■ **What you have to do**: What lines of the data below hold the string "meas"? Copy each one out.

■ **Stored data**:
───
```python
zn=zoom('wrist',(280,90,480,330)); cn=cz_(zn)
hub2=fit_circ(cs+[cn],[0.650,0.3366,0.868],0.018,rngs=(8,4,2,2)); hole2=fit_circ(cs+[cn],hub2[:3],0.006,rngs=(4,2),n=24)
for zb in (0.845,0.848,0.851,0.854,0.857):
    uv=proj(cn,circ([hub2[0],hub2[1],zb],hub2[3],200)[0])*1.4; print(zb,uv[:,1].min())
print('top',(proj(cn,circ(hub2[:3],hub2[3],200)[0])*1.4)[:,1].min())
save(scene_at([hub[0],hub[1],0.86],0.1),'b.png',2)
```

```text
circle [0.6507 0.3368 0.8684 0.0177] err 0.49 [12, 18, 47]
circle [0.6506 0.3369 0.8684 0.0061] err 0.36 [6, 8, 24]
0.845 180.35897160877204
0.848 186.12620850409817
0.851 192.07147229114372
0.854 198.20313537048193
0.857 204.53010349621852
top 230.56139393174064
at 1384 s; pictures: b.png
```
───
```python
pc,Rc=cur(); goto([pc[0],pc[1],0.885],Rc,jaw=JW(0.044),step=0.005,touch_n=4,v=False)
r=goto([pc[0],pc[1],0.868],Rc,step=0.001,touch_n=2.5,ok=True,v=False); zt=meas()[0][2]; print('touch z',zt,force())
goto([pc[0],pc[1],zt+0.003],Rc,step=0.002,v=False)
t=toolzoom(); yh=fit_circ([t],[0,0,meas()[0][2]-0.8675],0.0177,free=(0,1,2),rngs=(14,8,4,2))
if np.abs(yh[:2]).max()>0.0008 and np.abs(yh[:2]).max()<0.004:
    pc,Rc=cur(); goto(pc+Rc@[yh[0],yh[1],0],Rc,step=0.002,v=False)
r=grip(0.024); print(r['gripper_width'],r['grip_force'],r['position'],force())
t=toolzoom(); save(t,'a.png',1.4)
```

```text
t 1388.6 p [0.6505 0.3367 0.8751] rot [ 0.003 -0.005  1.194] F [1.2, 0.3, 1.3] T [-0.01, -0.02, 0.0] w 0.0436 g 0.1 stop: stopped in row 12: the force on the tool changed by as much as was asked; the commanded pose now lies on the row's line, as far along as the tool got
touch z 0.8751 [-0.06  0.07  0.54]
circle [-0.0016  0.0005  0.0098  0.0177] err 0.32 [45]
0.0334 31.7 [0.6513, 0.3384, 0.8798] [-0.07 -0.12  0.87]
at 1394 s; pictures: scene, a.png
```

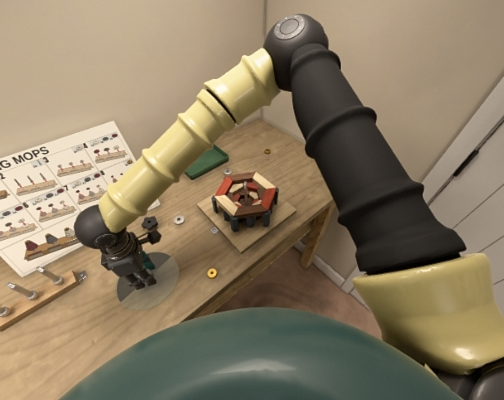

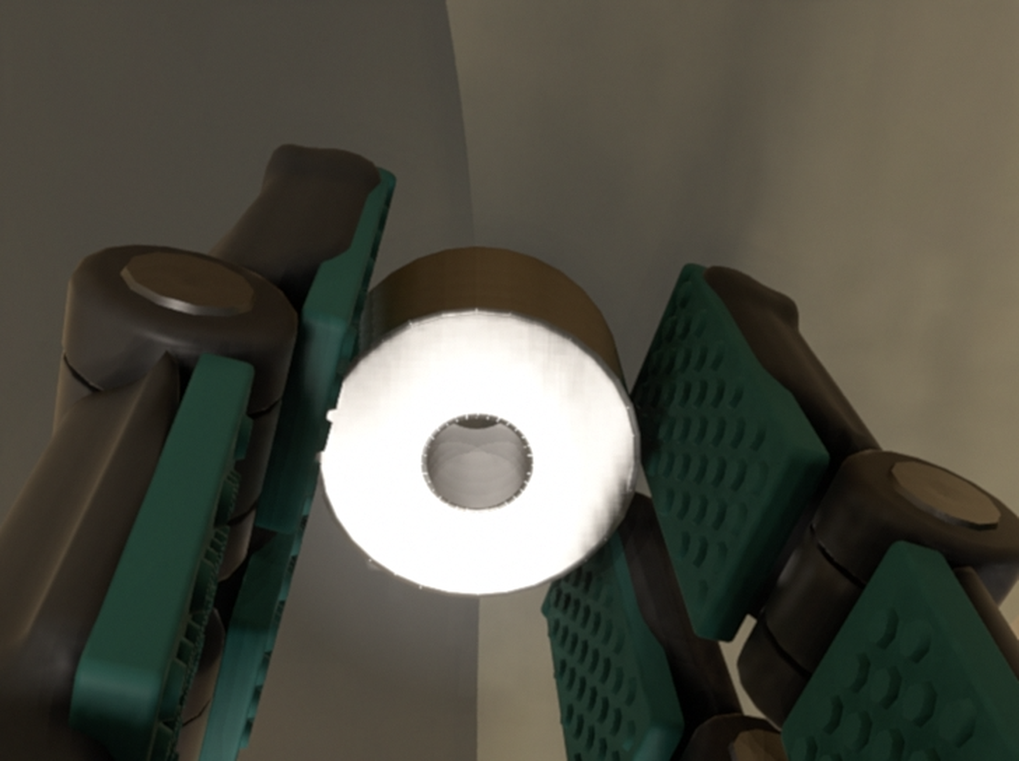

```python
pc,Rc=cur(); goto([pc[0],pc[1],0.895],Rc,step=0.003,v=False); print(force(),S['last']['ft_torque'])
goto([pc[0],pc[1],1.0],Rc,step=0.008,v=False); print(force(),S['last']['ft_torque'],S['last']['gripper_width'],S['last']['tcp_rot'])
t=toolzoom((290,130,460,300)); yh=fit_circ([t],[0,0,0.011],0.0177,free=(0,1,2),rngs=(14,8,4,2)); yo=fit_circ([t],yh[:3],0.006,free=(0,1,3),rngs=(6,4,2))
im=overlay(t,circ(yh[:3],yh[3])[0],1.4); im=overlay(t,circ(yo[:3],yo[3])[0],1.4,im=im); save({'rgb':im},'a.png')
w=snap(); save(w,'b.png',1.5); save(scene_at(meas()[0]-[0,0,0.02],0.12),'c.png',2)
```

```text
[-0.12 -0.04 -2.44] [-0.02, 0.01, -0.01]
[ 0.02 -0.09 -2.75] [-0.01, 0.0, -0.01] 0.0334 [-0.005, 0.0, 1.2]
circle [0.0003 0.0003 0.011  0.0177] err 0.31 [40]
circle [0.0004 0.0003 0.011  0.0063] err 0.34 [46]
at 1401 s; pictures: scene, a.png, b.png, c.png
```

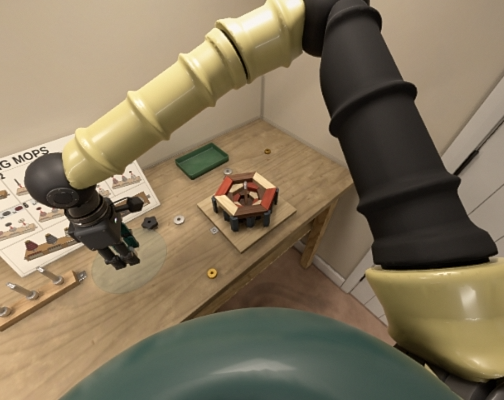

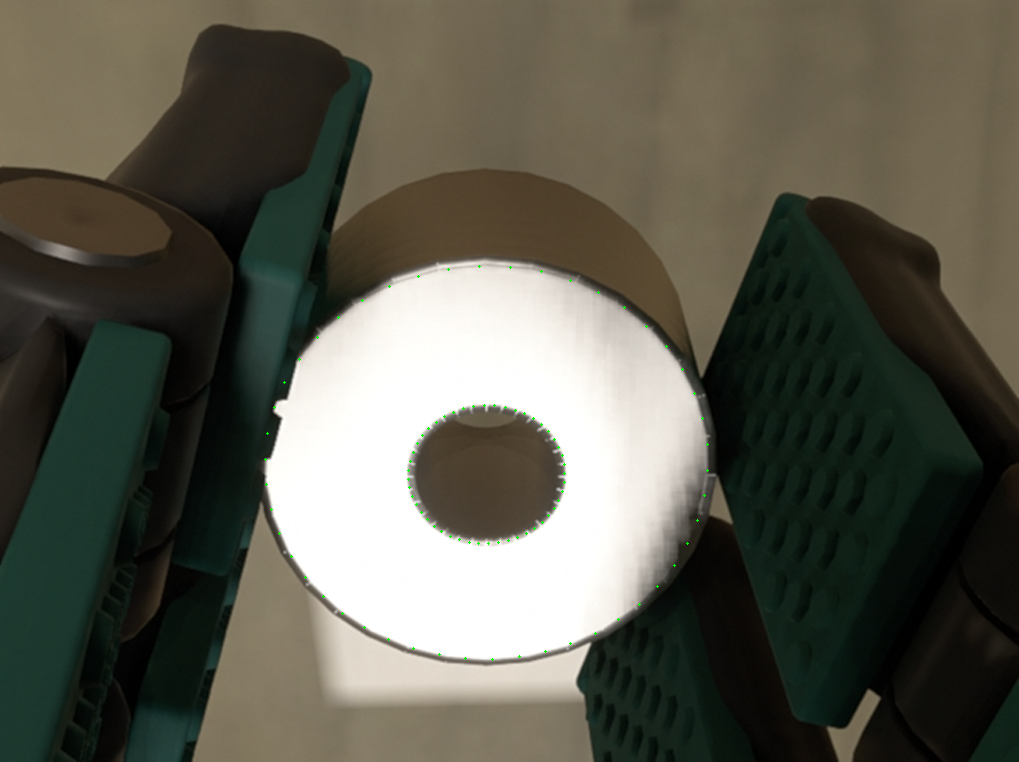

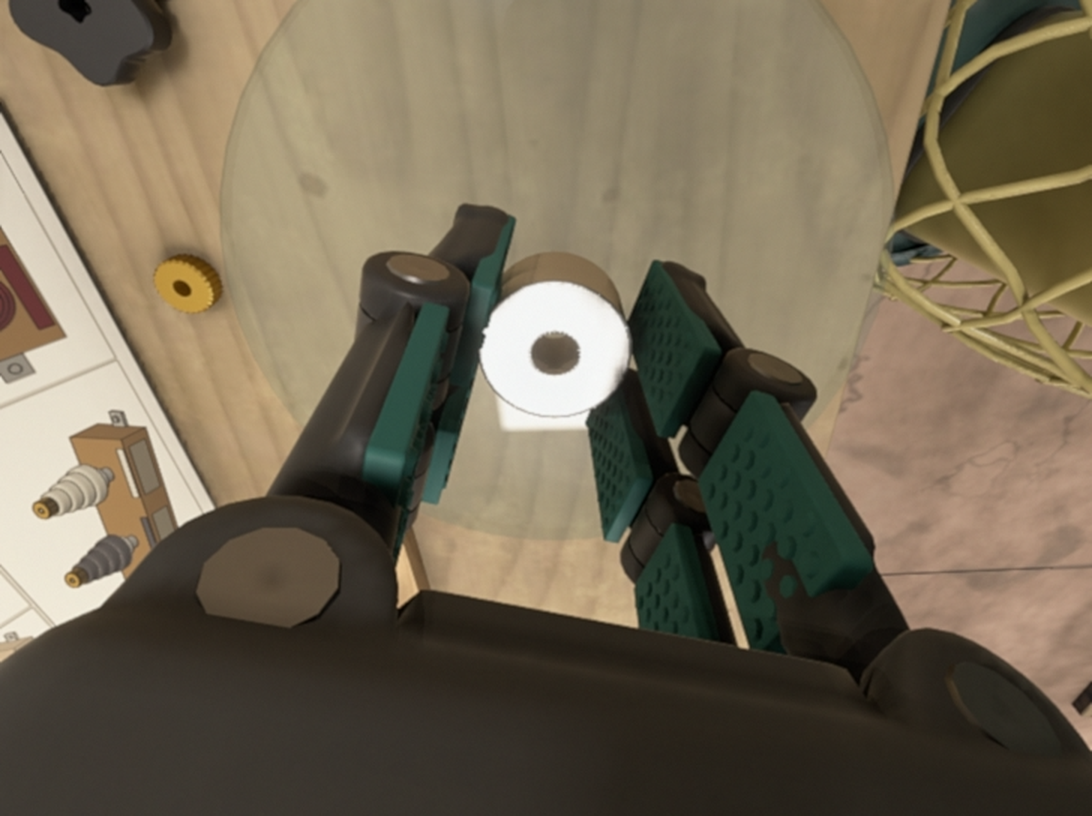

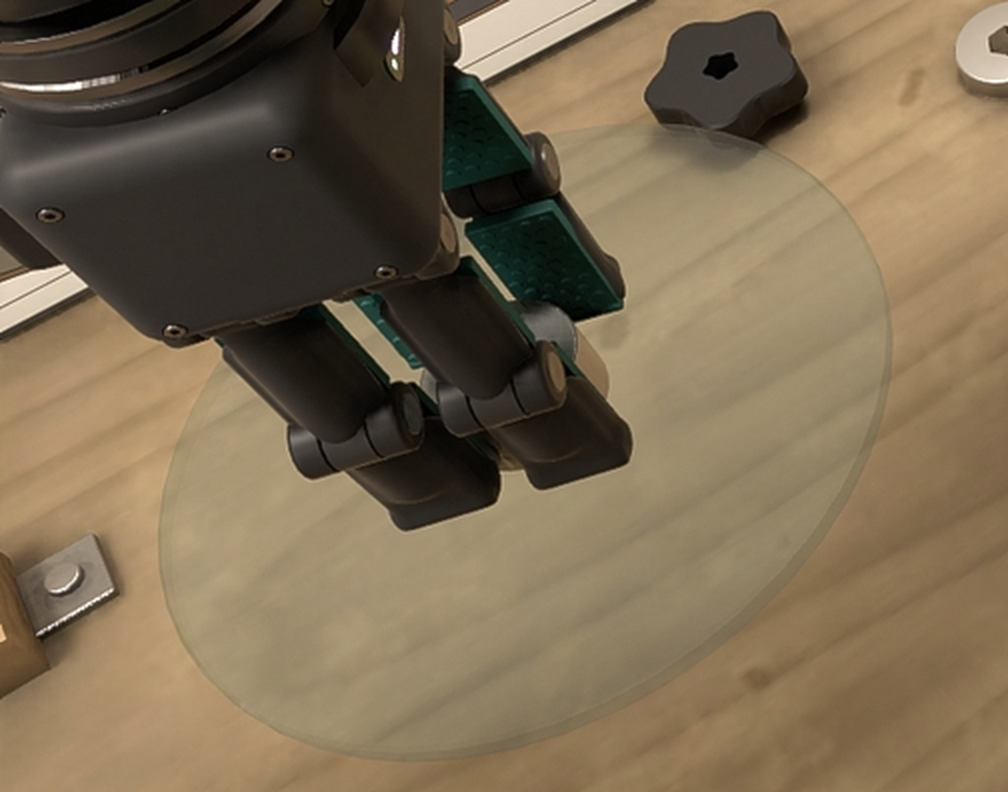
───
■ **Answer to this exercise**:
r=goto([pc[0],pc[1],0.868],Rc,step=0.001,touch_n=2.5,ok=True,v=False); zt=meas()[0][2]; print('touch z',zt,force())
t=toolzoom(); yh=fit_circ([t],[0,0,meas()[0][2]-0.8675],0.0177,free=(0,1,2),rngs=(14,8,4,2))
w=snap(); save(w,'b.png',1.5); save(scene_at(meas()[0]-[0,0,0.02],0.12),'c.png',2)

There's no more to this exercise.